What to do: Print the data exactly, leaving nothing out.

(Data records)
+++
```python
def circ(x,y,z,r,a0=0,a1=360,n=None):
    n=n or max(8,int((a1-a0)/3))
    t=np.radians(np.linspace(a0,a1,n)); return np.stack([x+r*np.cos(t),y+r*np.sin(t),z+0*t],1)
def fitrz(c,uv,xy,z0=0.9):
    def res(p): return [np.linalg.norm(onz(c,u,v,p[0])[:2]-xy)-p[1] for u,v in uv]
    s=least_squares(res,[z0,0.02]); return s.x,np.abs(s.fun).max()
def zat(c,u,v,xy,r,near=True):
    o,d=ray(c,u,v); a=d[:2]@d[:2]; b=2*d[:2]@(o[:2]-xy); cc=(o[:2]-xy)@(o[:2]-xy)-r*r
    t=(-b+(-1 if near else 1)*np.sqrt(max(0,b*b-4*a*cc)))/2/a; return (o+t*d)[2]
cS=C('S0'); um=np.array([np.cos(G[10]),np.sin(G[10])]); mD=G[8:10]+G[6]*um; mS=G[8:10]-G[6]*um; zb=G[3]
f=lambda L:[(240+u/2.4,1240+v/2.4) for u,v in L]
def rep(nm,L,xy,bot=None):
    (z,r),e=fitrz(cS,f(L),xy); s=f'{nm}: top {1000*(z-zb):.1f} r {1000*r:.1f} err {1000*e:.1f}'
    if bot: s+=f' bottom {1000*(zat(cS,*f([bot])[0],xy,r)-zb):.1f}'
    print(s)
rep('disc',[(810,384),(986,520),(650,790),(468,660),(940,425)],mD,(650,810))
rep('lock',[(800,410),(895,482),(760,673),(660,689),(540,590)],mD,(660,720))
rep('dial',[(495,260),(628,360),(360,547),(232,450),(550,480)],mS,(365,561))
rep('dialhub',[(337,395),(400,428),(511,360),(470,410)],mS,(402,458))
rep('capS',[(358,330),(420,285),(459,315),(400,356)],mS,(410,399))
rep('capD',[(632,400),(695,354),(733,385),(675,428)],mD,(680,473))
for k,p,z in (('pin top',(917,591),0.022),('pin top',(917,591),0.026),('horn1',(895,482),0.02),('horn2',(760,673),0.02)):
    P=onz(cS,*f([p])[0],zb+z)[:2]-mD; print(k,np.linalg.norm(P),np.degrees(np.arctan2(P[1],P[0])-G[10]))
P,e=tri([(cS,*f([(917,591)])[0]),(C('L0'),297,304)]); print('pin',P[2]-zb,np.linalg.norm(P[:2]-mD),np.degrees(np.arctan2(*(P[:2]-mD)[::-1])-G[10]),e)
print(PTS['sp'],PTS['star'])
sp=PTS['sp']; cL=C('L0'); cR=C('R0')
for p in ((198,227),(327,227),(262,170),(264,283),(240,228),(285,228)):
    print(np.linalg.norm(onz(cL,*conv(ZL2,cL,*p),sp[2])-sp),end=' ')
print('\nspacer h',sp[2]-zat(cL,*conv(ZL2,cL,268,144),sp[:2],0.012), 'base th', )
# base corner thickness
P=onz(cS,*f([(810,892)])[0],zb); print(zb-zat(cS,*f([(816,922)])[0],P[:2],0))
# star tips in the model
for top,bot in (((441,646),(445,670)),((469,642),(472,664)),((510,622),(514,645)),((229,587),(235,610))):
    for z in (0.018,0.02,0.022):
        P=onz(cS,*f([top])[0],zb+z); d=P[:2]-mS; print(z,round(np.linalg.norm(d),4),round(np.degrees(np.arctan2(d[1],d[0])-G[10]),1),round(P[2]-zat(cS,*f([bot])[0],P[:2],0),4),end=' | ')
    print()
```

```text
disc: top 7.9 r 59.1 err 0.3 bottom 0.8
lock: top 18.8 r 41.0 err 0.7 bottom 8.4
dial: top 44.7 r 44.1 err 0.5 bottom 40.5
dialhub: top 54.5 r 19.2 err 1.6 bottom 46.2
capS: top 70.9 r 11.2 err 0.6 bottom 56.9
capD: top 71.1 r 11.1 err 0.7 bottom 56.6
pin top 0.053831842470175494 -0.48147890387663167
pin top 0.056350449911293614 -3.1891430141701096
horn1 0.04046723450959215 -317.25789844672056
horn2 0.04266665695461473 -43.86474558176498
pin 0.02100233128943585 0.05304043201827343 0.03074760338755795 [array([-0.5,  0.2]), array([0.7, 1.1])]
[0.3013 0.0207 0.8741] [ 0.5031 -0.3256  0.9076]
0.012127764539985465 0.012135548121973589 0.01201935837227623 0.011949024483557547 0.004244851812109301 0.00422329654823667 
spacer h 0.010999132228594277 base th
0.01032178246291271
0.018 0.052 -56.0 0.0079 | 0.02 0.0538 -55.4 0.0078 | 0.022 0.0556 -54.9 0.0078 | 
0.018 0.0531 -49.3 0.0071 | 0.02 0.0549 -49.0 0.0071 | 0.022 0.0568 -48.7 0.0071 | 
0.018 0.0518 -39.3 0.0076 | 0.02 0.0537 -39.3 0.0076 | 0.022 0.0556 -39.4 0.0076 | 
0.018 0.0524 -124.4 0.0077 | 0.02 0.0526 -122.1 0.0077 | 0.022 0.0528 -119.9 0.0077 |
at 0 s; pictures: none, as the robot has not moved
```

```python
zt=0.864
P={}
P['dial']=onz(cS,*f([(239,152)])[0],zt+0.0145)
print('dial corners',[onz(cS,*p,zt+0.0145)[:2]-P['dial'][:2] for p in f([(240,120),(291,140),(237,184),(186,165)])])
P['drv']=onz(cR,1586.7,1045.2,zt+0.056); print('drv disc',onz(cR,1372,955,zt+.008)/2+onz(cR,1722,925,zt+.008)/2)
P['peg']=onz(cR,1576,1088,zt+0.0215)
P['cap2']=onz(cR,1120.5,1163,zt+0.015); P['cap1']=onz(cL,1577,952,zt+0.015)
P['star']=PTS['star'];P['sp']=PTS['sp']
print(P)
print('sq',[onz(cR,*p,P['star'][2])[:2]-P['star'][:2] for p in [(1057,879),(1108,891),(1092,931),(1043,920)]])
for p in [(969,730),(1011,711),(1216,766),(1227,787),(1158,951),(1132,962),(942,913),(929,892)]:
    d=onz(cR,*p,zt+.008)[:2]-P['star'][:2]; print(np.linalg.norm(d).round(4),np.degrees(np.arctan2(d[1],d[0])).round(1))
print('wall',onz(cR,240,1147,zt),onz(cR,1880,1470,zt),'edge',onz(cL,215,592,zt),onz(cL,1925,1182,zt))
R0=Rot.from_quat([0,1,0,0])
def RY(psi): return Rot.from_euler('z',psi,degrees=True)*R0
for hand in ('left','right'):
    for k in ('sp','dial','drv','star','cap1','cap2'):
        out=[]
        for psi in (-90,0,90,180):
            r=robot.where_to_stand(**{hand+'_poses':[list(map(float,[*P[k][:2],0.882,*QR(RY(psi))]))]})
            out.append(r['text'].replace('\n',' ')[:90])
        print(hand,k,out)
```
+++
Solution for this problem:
```python
def circ(x,y,z,r,a0=0,a1=360,n=None):
    n=n or max(8,int((a1-a0)/3))
    t=np.radians(np.linspace(a0,a1,n)); return np.stack([x+r*np.cos(t),y+r*np.sin(t),z+0*t],1)
def fitrz(c,uv,xy,z0=0.9):
    def res(p): return [np.linalg.norm(onz(c,u,v,p[0])[:2]-xy)-p[1] for u,v in uv]
    s=least_squares(res,[z0,0.02]); return s.x,np.abs(s.fun).max()
def zat(c,u,v,xy,r,near=True):
    o,d=ray(c,u,v); a=d[:2]@d[:2]; b=2*d[:2]@(o[:2]-xy); cc=(o[:2]-xy)@(o[:2]-xy)-r*r
    t=(-b+(-1 if near else 1)*np.sqrt(max(0,b*b-4*a*cc)))/2/a; return (o+t*d)[2]
cS=C('S0'); um=np.array([np.cos(G[10]),np.sin(G[10])]); mD=G[8:10]+G[6]*um; mS=G[8:10]-G[6]*um; zb=G[3]
f=lambda L:[(240+u/2.4,1240+v/2.4) for u,v in L]
def rep(nm,L,xy,bot=None):
    (z,r),e=fitrz(cS,f(L),xy); s=f'{nm}: top {1000*(z-zb):.1f} r {1000*r:.1f} err {1000*e:.1f}'
    if bot: s+=f' bottom {1000*(zat(cS,*f([bot])[0],xy,r)-zb):.1f}'
    print(s)
rep('disc',[(810,384),(986,520),(650,790),(468,660),(940,425)],mD,(650,810))
rep('lock',[(800,410),(895,482),(760,673),(660,689),(540,590)],mD,(660,720))
rep('dial',[(495,260),(628,360),(360,547),(232,450),(550,480)],mS,(365,561))
rep('dialhub',[(337,395),(400,428),(511,360),(470,410)],mS,(402,458))
rep('capS',[(358,330),(420,285),(459,315),(400,356)],mS,(410,399))
rep('capD',[(632,400),(695,354),(733,385),(675,428)],mD,(680,473))
for k,p,z in (('pin top',(917,591),0.022),('pin top',(917,591),0.026),('horn1',(895,482),0.02),('horn2',(760,673),0.02)):
    P=onz(cS,*f([p])[0],zb+z)[:2]-mD; print(k,np.linalg.norm(P),np.degrees(np.arctan2(P[1],P[0])-G[10]))
P,e=tri([(cS,*f([(917,591)])[0]),(C('L0'),297,304)]); print('pin',P[2]-zb,np.linalg.norm(P[:2]-mD),np.degrees(np.arctan2(*(P[:2]-mD)[::-1])-G[10]),e)
print(PTS['sp'],PTS['star'])
sp=PTS['sp']; cL=C('L0'); cR=C('R0')
for p in ((198,227),(327,227),(262,170),(264,283),(240,228),(285,228)):
    print(np.linalg.norm(onz(cL,*conv(ZL2,cL,*p),sp[2])-sp),end=' ')
print('\nspacer h',sp[2]-zat(cL,*conv(ZL2,cL,268,144),sp[:2],0.012), 'base th', )
# base corner thickness
P=onz(cS,*f([(810,892)])[0],zb); print(zb-zat(cS,*f([(816,922)])[0],P[:2],0))
# star tips in the model
for top,bot in (((441,646),(445,670)),((469,642),(472,664)),((510,622),(514,645)),((229,587),(235,610))):
    for z in (0.018,0.02,0.022):
        P=onz(cS,*f([top])[0],zb+z); d=P[:2]-mS; print(z,round(np.linalg.norm(d),4),round(np.degrees(np.arctan2(d[1],d[0])-G[10]),1),round(P[2]-zat(cS,*f([bot])[0],P[:2],0),4),end=' | ')
    print()
```

```text
disc: top 7.9 r 59.1 err 0.3 bottom 0.8
lock: top 18.8 r 41.0 err 0.7 bottom 8.4
dial: top 44.7 r 44.1 err 0.5 bottom 40.5
dialhub: top 54.5 r 19.2 err 1.6 bottom 46.2
capS: top 70.9 r 11.2 err 0.6 bottom 56.9
capD: top 71.1 r 11.1 err 0.7 bottom 56.6
pin top 0.053831842470175494 -0.48147890387663167
pin top 0.056350449911293614 -3.1891430141701096
horn1 0.04046723450959215 -317.25789844672056
horn2 0.04266665695461473 -43.86474558176498
pin 0.02100233128943585 0.05304043201827343 0.03074760338755795 [array([-0.5,  0.2]), array([0.7, 1.1])]
[0.3013 0.0207 0.8741] [ 0.5031 -0.3256  0.9076]
0.012127764539985465 0.012135548121973589 0.01201935837227623 0.011949024483557547 0.004244851812109301 0.00422329654823667 
spacer h 0.010999132228594277 base th
0.01032178246291271
0.018 0.052 -56.0 0.0079 | 0.02 0.0538 -55.4 0.0078 | 0.022 0.0556 -54.9 0.0078 | 
0.018 0.0531 -49.3 0.0071 | 0.02 0.0549 -49.0 0.0071 | 0.022 0.0568 -48.7 0.0071 | 
0.018 0.0518 -39.3 0.0076 | 0.02 0.0537 -39.3 0.0076 | 0.022 0.0556 -39.4 0.0076 | 
0.018 0.0524 -124.4 0.0077 | 0.02 0.0526 -122.1 0.0077 | 0.022 0.0528 -119.9 0.0077 |
at 0 s; pictures: none, as the robot has not moved
```

```python
zt=0.864
P={}
P['dial']=onz(cS,*f([(239,152)])[0],zt+0.0145)
print('dial corners',[onz(cS,*p,zt+0.0145)[:2]-P['dial'][:2] for p in f([(240,120),(291,140),(237,184),(186,165)])])
P['drv']=onz(cR,1586.7,1045.2,zt+0.056); print('drv disc',onz(cR,1372,955,zt+.008)/2+onz(cR,1722,925,zt+.008)/2)
P['peg']=onz(cR,1576,1088,zt+0.0215)
P['cap2']=onz(cR,1120.5,1163,zt+0.015); P['cap1']=onz(cL,1577,952,zt+0.015)
P['star']=PTS['star'];P['sp']=PTS['sp']
print(P)
print('sq',[onz(cR,*p,P['star'][2])[:2]-P['star'][:2] for p in [(1057,879),(1108,891),(1092,931),(1043,920)]])
for p in [(969,730),(1011,711),(1216,766),(1227,787),(1158,951),(1132,962),(942,913),(929,892)]:
    d=onz(cR,*p,zt+.008)[:2]-P['star'][:2]; print(np.linalg.norm(d).round(4),np.degrees(np.arctan2(d[1],d[0])).round(1))
print('wall',onz(cR,240,1147,zt),onz(cR,1880,1470,zt),'edge',onz(cL,215,592,zt),onz(cL,1925,1182,zt))
R0=Rot.from_quat([0,1,0,0])
def RY(psi): return Rot.from_euler('z',psi,degrees=True)*R0
for hand in ('left','right'):
    for k in ('sp','dial','drv','star','cap1','cap2'):
        out=[]
        for psi in (-90,0,90,180):
            r=robot.where_to_stand(**{hand+'_poses':[list(map(float,[*P[k][:2],0.882,*QR(RY(psi))]))]})
            out.append(r['text'].replace('\n',' ')[:90])
        print(hand,k,out)
```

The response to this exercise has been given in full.